Dopo quasi 100 giorni dall’entrata in vigore del decreto incentivi, le aziende sammarinesi sono ancora scosse. Decreto incentivi: le soluzioni per le imprese del Titano. Attenzione però al pericolo dell’esterovestizione.
Dopo quasi 100 giorni dall’entrata in vigore del decreto incentivi, le aziende sammarinesi sono ancora scosse, molto scosse: c’è chi è andato in Italia e chi prova a resistere, cercando una soluzione leonina.
Grandi novità in materia non ce ne sono. Ci sono però i problemi che le aziende incontrano ogni giorno, fatti di rifiuti e, di conseguenza, di fatturati che scendono. In alcuni casi anche del 50 e più per cento.
Ricordiamo che il decreto incentivi chiarisce che i soggetti con partita Iva che hanno scambi con il Monte per almeno 50 mila euro mensili devono comunicare infatti i dati dell’operazione ogni 30 giorni. Per i soggetti che invece non superano i 50 mila euro devono autodenunciare l’importo all’Agenzia delle Entrate ogni 90 giorni.
L’aspetto più spinoso però riguarda – dopo tre mesi dall’entrata in vigore del decreto italiano (e solo per l’Italia: la Repubblica di San Marino non è più in black list in quanto finora ha concluso 27 accordi per lo scambio di informazioni secondo gli standard prevista dall’Ocse, ndr) – i “muri” che l’Italia ha innalzato verso il Titano. E che guarda negli occhi le piccole imprese del Monte, spesso “gambizzate” dal provvedimento: non tutte hanno infatti le risorse per affrontare gli scogli inseriti nel decreto incentivi italiano.
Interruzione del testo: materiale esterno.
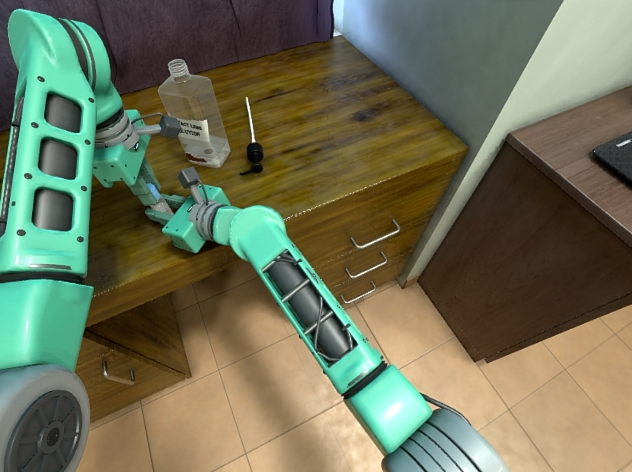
Nell’occhio del ciclone – da sponda italiana – c’è quella “dichiarazione” da fare al Fisco ogni mese o ogni tre mesi, a seconda dell’importo. Che è, concretamente, solo una dichiarazione in più (e quindi anche una spesa in più da sostenere), come ha ribadito a più riprese l’Associazione Nazione dell’Industria Sammarinese e come ha rimarcato il Segretario all’Industria Marco Arzilli qualche tempo fa: “Essere nella black list dell’Italia non implica altro che una comunicazione aggiuntiva per ogni scambio commerciale che si ha tra imprese italiane e sammarinesi”.
Eppure, in Italia, questa verifica mette paura…
Che strade si aprono per gli imprenditori sammarinesi? Due, in estrema sintesi, le opzioni: aprire una sede secondaria dell’azienda, con rilevanza fiscale come stabile organizzazione, oppure una “commissionaria” che vende in conto proprio ma anche per conto del committente. Quest’ultima, in particolar modo, sposa le esigenze di alcune piccole imprese. Ma è davvero la risposta migliore? E soprattutto, che pericoli nasconde? A la carte, il primo rischio si chiama “esterovestizione”.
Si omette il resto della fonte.